Anat Kamm in court. Photo: Ben Hartman
The Tel Aviv District Court held the first proceedings Monday in the trial of Anat Kamm, a former IDF soldier accused of major espionage.

Before the proceedings, Kamm, who has been under house arrest since December, told reporters, “Today I left the house, so I feel great and I hope everything will be all right.”

Judges decided to close Monday’s proceedings to the public, though they also ruled that some content of the trial would be made public, following a request made by Kamm’s attorneys. The indictment against Kamm was to be read at Monday’s hearing, but the reading was delayed at the request of her attorneys, who said the defense had yet to receive all of the material relating to the case, much of which deals with sensitive security matters.

One of Kamm’s lawyers, Eitan Lehman, said that the indictment “contains charges of passing and possessing classified material, both of which the prosecution says were done with the intention of harming the security of the state. Our response to the indictment will be given after we have seen more of the material relating to the case. We don’t believe that this [Kamm’s actions] included any desire to harm the security of the state.”

The charges against Kamm include two counts of aggravated espionage, including passing classified information with the intent to harm state security, which is punishable by a life sentence, and collecting and holding classified material with the intent to harm state security, for which she could receive up to 15 years in prison.

The charges derive from Kamm’s time as a soldier in the office of OC Central Command Maj.-Gen. Yair Naveh, when she allegedly copied over 2,000 classified military documents and leaked them to Haaretz reporter Uri Blau. Blau used the documents to publish a report in October 2008 that found that the army had carried out targeted killings against three wanted terrorists in the West Bank, in violation of a 2006 Supreme Court ruling that said wanted men must be taken into custody if there were a possibility of doing so.

In a subsequent article in November 2008, Blau wrote that the IDF had enacted new, less stringent rules of engagement for wanted men marked for assassination.

Blau has been living in London since before the case broke, while his lawyers negotiated a way for him to return to Israel without facing charges.

Kamm’s attorneys Lehman and Avigdor Feldman on Monday criticized the Shin Bet (Israel Security Agency) and state prosecutors for what they said was backtracking on an agreement that Kamm would not face charges if she turned over all the documents she had allegedly stolen.

After a probe was launched by the IDF, Kamm was identified by the Shin Bet as the source of the leak in late 2009; she has been under arrest since December and was indicted for the allegations in January.

A sweeping gag order was placed on Kamm’s arrest and was only lifted in April, after the case had been widely reported in the foreign press.

Kamm’s mother, Ada Gersht, told reporters at the courthouse Monday that “Anat is fine. She’s a strong girl and she’s doing fine.”

Gersht expressed her feeling that her daughter’s actions were far less serious than the allegations against her, saying that “if what she did was so severe and such a threat to the security of the state, why has it taken so long for the trial to begin, and why has Anat been allowed to remain under house arrest the entire time?”

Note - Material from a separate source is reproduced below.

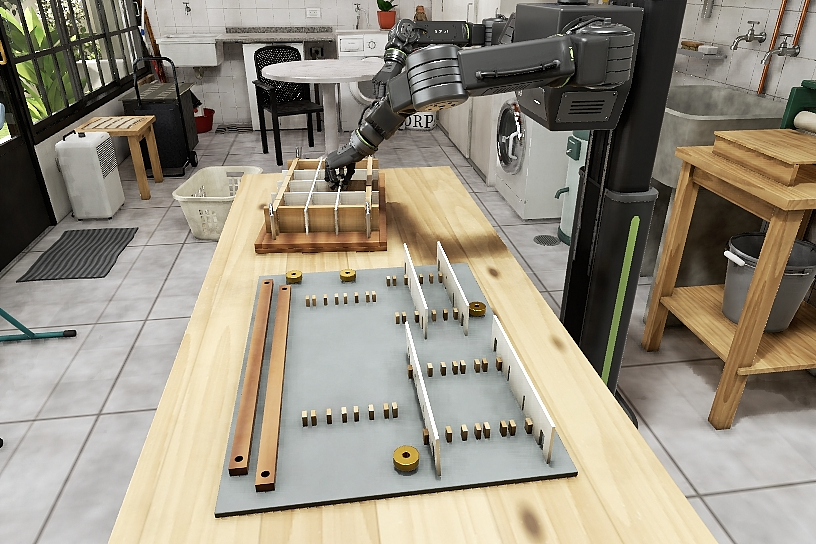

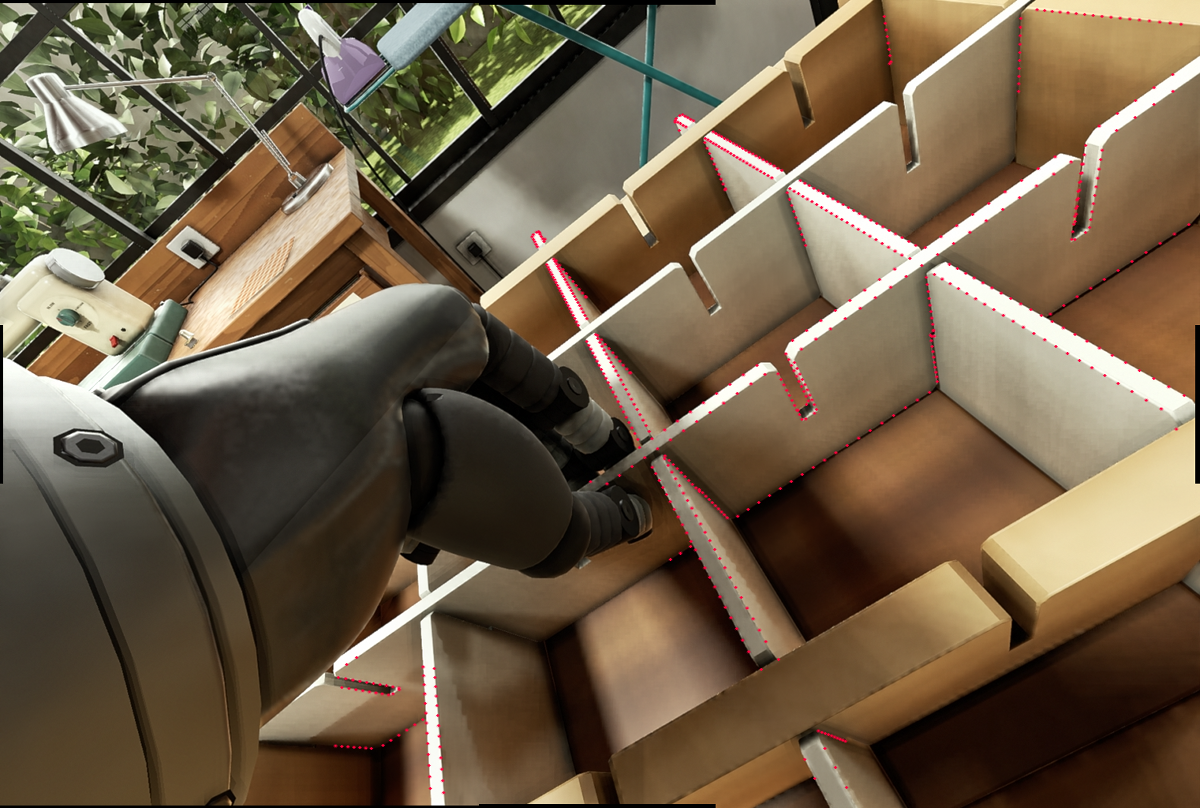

When asked if she felt the authorities were being more lenient with Blau, she said, “Uri Blau chose his own path; he chose London. There’s no doubt [in that case] London was preferable to Tel Aviv.”

Gersht said she couldn’t say whether or not her daughter regretted her actions, but did say that “she acted with foolishness the whole time she was doing this and she trusted the wrong people.”

She told TV cameras, “Leave it to the viewers to decide who they [the wrong people] are.”

Meanwhile, Haaretz publisher Amos Schocken demanded on Monday that the Shin Bet uphold its original agreement with Blau not to put him on trial for having published the classified military documents he received from Kamm.

Schocken was speaking at a conference on the relationship between law and the media at Netanya Academic College.

Blau was questioned by the Shin Bet over his article on targeted killings, based on a document he had received from Kamm. A photograph of the document itself was included in the report, proving that it was in his possession.

The reporter gave 50 documents to the Shin Bet and said that was all he had. In return, the agency promised not to charge him with revealing state secrets and not to demand that he reveal the source of the documents. Afterward, the Shin Bet learned from Kamm that she had given Blau hundreds of documents.

After Kamm gave Blau permission to reveal that she was his source, the Haaretz reporter returned all the documents to the Shin Bet. However, the agency is now insisting on charging Blau and receiving all the confidential documents he has collected since becoming a journalist.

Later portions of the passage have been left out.